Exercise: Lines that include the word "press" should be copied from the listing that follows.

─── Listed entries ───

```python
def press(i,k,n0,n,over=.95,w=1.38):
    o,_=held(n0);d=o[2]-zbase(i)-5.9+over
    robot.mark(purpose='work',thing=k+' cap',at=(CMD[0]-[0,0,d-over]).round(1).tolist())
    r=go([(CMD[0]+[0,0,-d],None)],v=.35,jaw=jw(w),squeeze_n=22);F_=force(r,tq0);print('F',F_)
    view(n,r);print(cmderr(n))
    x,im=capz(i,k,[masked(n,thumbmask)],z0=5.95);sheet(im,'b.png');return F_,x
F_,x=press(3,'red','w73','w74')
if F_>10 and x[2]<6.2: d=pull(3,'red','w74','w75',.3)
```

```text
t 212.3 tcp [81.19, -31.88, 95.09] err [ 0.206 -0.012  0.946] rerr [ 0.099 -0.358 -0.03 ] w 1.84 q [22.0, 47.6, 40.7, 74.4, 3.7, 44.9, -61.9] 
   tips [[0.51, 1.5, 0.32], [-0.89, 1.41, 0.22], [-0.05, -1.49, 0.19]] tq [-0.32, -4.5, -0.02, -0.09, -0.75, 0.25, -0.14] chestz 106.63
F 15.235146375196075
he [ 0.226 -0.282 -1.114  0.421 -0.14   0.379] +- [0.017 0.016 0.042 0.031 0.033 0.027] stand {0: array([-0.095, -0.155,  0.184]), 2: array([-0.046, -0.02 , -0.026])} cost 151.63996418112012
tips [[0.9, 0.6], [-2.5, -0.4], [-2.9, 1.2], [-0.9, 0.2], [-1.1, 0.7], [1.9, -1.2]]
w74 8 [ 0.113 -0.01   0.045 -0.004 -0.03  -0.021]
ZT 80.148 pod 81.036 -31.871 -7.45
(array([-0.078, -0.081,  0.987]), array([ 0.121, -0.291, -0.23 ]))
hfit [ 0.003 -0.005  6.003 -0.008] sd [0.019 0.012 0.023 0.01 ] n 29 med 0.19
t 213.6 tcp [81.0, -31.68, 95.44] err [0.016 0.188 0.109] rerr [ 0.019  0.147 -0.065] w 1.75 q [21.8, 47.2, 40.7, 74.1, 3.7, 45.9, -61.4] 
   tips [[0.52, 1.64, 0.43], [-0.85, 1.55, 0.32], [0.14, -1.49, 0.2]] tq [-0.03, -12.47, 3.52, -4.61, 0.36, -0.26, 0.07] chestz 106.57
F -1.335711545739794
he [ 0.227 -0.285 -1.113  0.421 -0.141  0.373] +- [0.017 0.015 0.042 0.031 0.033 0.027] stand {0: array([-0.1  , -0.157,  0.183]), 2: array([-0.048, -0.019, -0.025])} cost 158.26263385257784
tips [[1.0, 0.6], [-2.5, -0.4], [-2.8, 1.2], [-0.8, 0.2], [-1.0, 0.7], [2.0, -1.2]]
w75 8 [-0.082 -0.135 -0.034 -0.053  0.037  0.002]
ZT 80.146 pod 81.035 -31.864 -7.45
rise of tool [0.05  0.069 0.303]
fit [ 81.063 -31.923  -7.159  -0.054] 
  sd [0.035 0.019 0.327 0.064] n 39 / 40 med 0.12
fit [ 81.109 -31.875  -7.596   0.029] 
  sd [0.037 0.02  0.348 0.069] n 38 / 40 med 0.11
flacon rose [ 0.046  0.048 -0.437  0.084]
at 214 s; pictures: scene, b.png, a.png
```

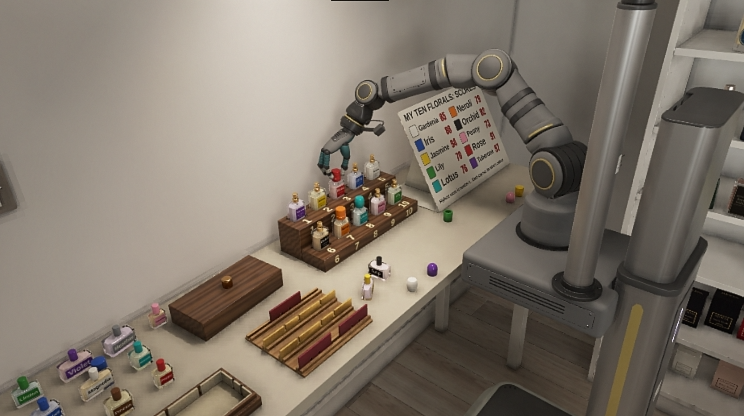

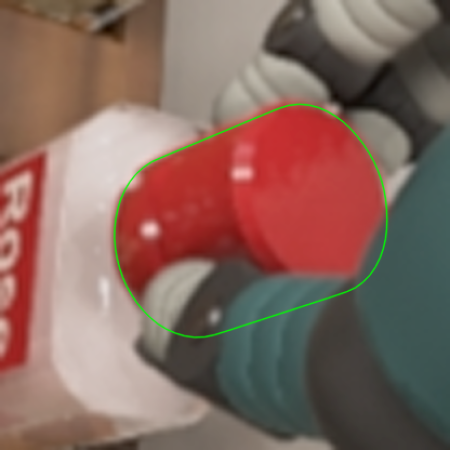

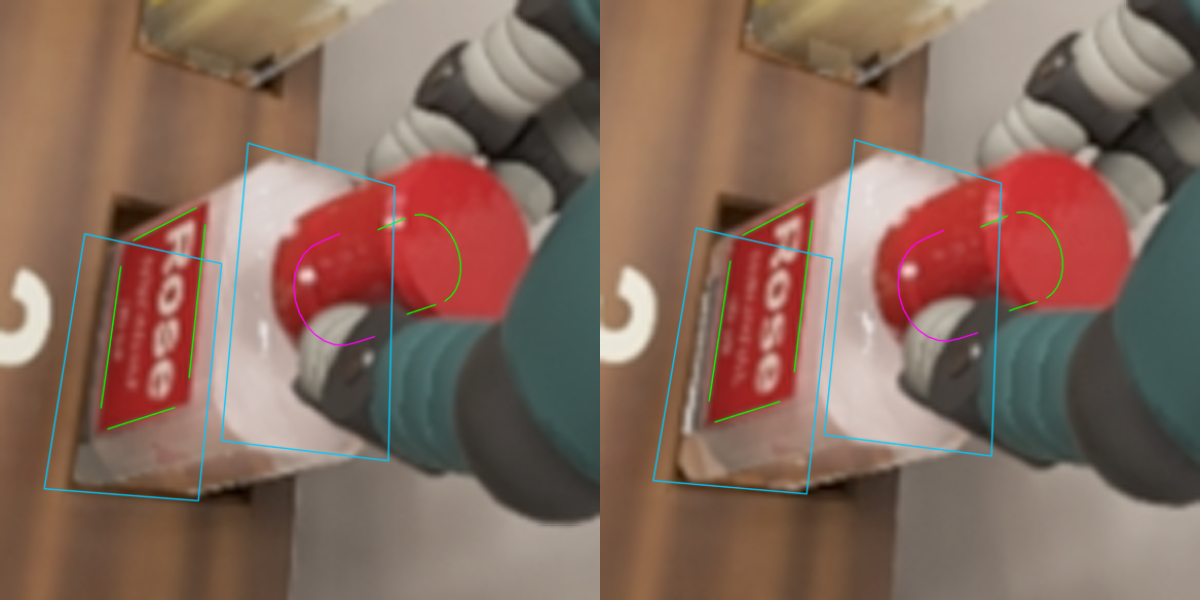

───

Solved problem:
def press(i,k,n0,n,over=.95,w=1.38):
F_,x=press(3,'red','w73','w74')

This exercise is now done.